Grata tersenyum, "sekali lagi, semua keputusan ada di tangan Jihan." Grata menggenggam tangan putrinya itu. "Gimana, Jihan? Kamu mau tunangan sama Jevan?"

Jihan menelan ludah, lalu ia mengangguk. Membuat semua orang disana bernafas lega, terutama Jevan.

Laki-laki itu segera mengeluarkan cincin dari kotaknya dan memasangkannya di jari Jihan.

Saat Papa dan Mama nya saling berpelukan dengan Jevan dan Ayahnya. Jihan menatap intens kearah cincin yang sudah tersemat di jarinya, masih tidak percaya dengan apa yang baru saja terjadi.
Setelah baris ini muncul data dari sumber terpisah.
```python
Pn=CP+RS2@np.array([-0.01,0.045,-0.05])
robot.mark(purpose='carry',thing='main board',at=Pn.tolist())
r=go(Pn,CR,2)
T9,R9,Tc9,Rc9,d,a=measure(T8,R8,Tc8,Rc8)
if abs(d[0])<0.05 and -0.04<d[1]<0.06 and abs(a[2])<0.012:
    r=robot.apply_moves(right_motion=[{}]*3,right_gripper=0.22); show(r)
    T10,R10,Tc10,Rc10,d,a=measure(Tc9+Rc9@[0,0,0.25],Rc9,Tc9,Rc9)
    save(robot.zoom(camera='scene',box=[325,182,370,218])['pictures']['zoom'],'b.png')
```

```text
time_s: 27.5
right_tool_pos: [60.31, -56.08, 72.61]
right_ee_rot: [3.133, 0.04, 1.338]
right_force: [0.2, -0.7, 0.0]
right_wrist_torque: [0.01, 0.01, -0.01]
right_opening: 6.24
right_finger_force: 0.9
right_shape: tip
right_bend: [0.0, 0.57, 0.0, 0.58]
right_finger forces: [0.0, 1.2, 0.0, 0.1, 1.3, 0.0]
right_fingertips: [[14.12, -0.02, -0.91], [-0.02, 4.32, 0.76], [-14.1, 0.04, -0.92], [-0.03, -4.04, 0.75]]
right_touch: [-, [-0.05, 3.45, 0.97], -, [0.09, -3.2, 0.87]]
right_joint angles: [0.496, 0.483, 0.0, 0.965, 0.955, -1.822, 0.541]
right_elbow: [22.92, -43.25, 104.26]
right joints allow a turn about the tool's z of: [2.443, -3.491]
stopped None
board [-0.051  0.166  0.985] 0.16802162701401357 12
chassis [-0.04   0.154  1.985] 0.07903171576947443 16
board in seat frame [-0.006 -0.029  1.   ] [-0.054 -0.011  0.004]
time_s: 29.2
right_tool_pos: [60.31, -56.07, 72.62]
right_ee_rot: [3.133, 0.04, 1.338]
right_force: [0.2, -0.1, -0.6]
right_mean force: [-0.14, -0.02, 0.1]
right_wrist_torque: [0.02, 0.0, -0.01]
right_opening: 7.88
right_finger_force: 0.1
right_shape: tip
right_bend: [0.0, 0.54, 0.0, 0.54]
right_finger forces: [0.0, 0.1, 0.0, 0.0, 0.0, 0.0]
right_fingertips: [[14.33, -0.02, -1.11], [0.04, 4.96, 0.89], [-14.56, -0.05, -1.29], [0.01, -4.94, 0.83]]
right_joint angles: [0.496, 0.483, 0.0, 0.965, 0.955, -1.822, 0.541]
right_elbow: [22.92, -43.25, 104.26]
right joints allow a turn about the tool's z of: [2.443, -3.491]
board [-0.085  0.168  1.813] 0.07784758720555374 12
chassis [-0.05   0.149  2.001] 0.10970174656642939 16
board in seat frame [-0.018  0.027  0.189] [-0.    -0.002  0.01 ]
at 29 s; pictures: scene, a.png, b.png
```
"Ekhem." Dehaman Jevan membuat Jihan menoleh kearahnya. "Awas, jangan sampai di lepas!" Ancam laki-laki itu, tetapi dengan nada yang lembut.

Secepat kilat, Jevan mendaratkan bibirnya di pipi Jihan, tanpa terlihat oleh siapapun karena saat ini para orang tua sudah sibuk membicarakan masa depan anak-anaknya.